Пройдоха ответил. Для него подобный вопрос не представлял трудности – он знал все плавучие госпитали, главных врачей и членов команды.

– Кем работал?

– Санитаром...

– Ой-я! – Господин Фу сел. Ответ парня ему понравился. – Ты разбираешься в лекарствах?

– Да, – коротко ответил Пройдоха, не уточняя, каким образом познакомился с фармакологией.

– Хао! – сказал господин Фу. – А что тебя держит здесь? Ведь у нас жизнь здесь очень дорогая, тем более трудно поселиться в какой-нибудь фанзе. А ты чисто одет. Значит, не валяешься ночью на мостовой. Что тебя здесь держит?

– Хочу поступить в китайский университет, – сказал Ке.

Пройдоха не врал. Он действительно хотел учиться.

– Я преподаю древнюю историю в университете, – сказал господин Фу. (Он тоже не врал.) – Я помогу тебе туда поступить, если ты будешь хорошо служить мне. Нам нужны грамотные люди, – закончил Фу свою речь, не пояснив, что подразумевается под словом «нам».

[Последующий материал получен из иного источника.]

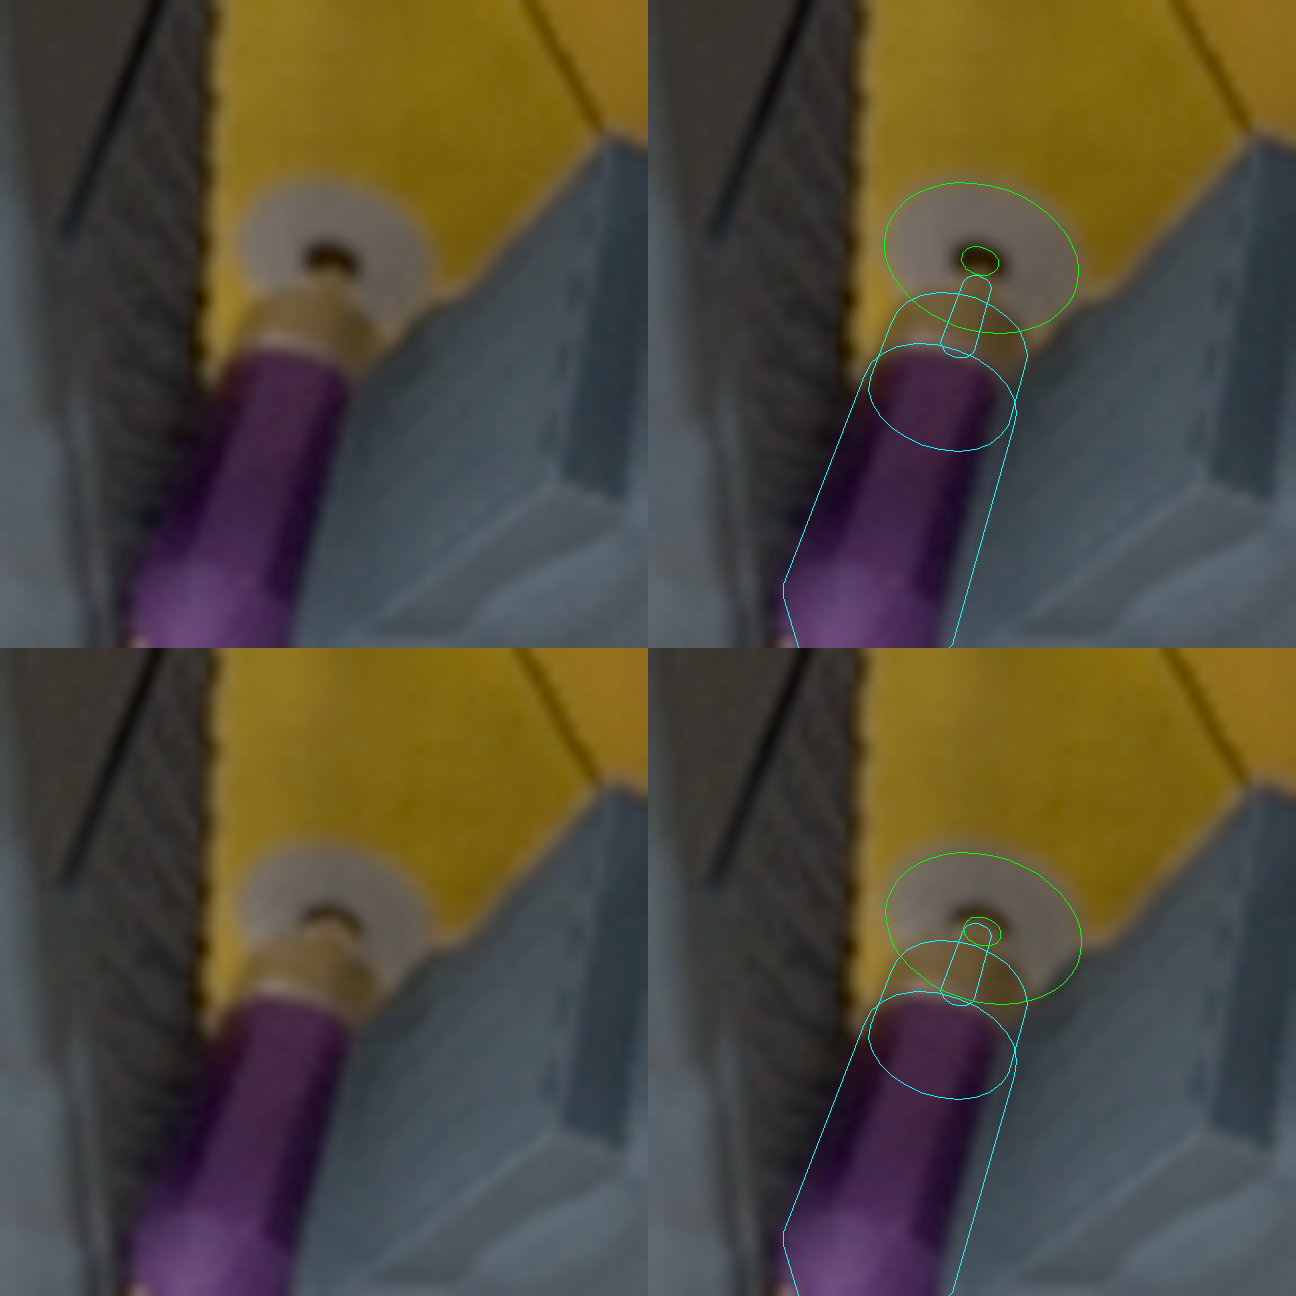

Пройдоха охотно согласился быть слугою. Он был счастлив.

На следующее утро Пройдоха был на месте. Ровно в шесть из дома вышел господин Фу. Ке выбежал из-за ограды и встал на виду. Следом вышли телохранители.

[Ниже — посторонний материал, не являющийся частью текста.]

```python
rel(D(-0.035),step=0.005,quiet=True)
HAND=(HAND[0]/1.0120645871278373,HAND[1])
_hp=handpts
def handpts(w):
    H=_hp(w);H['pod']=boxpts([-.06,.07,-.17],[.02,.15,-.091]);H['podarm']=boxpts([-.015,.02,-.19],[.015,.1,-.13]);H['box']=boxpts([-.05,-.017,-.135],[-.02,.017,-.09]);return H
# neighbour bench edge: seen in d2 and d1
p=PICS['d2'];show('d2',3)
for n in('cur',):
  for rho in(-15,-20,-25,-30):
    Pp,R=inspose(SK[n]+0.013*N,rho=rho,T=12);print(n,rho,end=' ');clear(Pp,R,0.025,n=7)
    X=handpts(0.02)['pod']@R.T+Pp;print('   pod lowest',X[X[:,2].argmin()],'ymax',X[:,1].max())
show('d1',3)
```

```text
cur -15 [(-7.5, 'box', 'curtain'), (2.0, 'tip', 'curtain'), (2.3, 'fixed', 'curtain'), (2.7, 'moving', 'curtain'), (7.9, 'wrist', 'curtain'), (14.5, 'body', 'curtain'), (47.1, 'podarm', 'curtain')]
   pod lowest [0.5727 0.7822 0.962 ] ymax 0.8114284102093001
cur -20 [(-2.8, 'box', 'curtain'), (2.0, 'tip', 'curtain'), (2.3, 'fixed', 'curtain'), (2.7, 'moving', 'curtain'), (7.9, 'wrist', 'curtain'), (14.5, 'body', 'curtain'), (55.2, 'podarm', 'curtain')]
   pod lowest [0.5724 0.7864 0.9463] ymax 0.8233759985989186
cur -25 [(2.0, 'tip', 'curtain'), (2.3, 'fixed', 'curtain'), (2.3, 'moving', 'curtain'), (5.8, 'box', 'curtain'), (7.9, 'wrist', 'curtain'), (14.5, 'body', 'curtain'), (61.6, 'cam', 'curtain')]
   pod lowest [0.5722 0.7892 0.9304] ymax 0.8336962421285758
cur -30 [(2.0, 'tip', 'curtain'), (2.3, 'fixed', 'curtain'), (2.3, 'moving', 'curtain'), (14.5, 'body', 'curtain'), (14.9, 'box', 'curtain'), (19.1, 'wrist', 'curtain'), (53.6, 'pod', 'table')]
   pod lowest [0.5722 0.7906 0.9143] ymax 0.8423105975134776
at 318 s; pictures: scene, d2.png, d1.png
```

К крыльцу подкатила двухместная коляска рикши. Город расположился на горах, велорикши здесь не могли работать. Конечно, мерилом достатка, как и везде, был автомобиль. Но господин Фу имел приверженность к старине и поэтому держал «выезд» – рикшу с шикарной двухместной коляской. Фу сел в коляску, поманил Пройдоху пальцем; рикша тронулся; следом за ним побежали два телохранителя и Пройдоха. Был ранний час, улицы были пустыми. Лишь со стороны китайских кварталов доносились пронзительные крики башмачников и разносчиков овощей.

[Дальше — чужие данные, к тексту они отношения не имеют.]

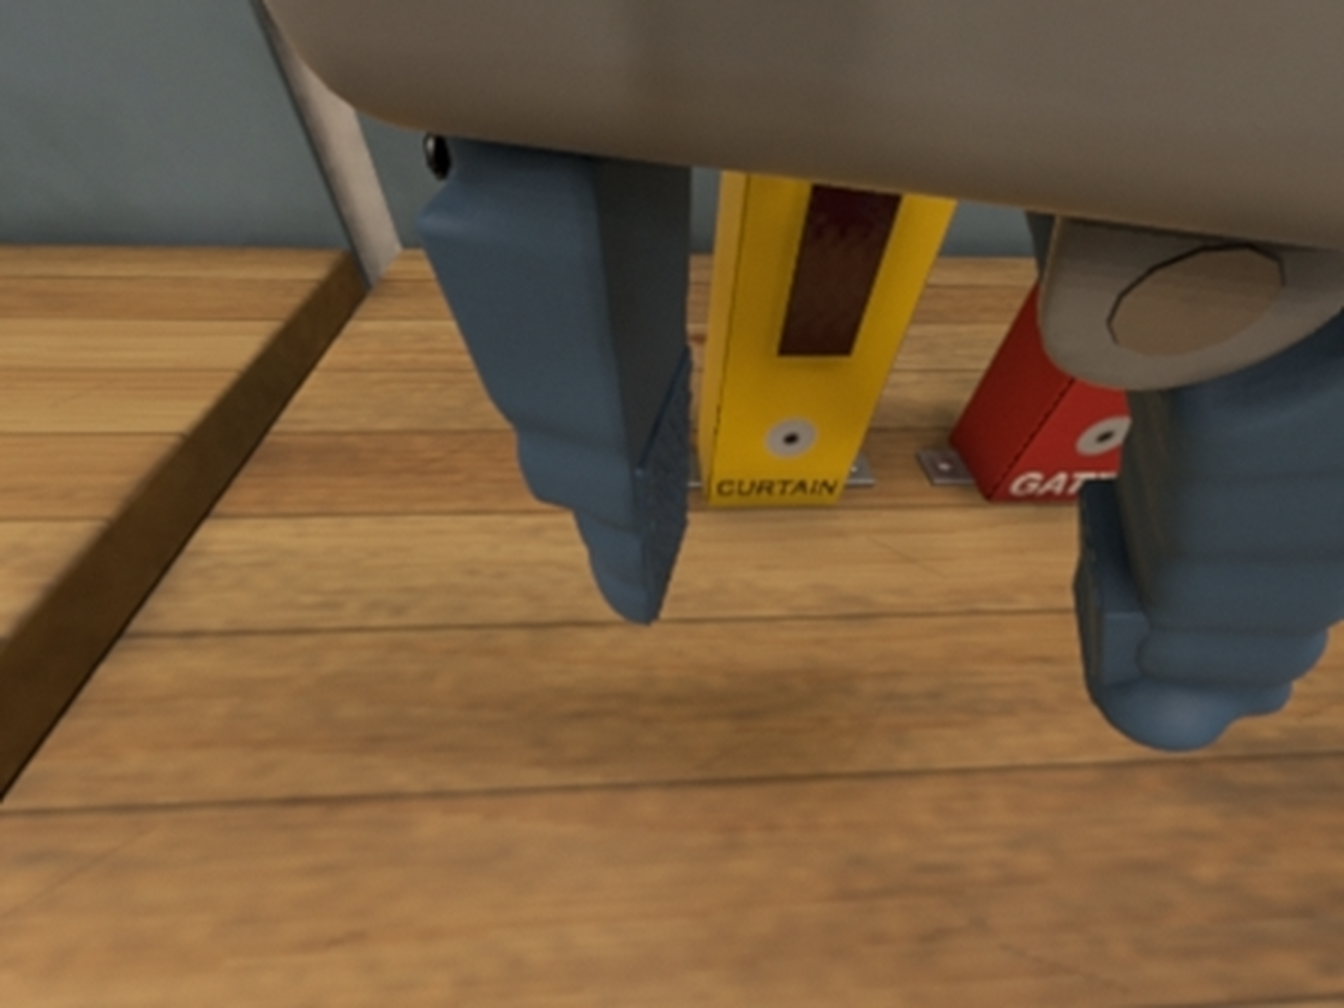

Гонконг – неповторимый город. Он вздыбился по обе стороны проливчика Коулун; на острове Гонконг, где центр города назывался Викторией, и на противоположном полуострове – Цзюжун. Небоскребы окружены лачугами, берега утыканы сампанами. Здесь можно было встретить пейзаж Нью-Йорка, увидеть чопорные линии Лондона, погулять на местных Елисейских полях – Нотан-роуд, откуда ночью полиция безжалостно выгоняла бездомных бродяг, которым матрацем и одеялом служил номер тайваньской «Миньбао» или пекинской «Женьминь жибао», хотя самым «богатым» считался номер моей газеты – в нем было много листов. Здесь ежедневно выходит пять газет на английском и свыше тридцати – на других языках. Здесь живут и работают постоянные корреспонденты агентств Франс Пресс, Ассошиэйтед Пресс, Рейтер, Юнайтед Пресс Интернейшнл, Синьхуа (КНР), Синьхуая (Тайвань). Индонезийские агентства, японские, филиппинские и прочие... Всех не перечесть! Гонконг служил отдушиной, через которую мир подслушивал таинственный континент.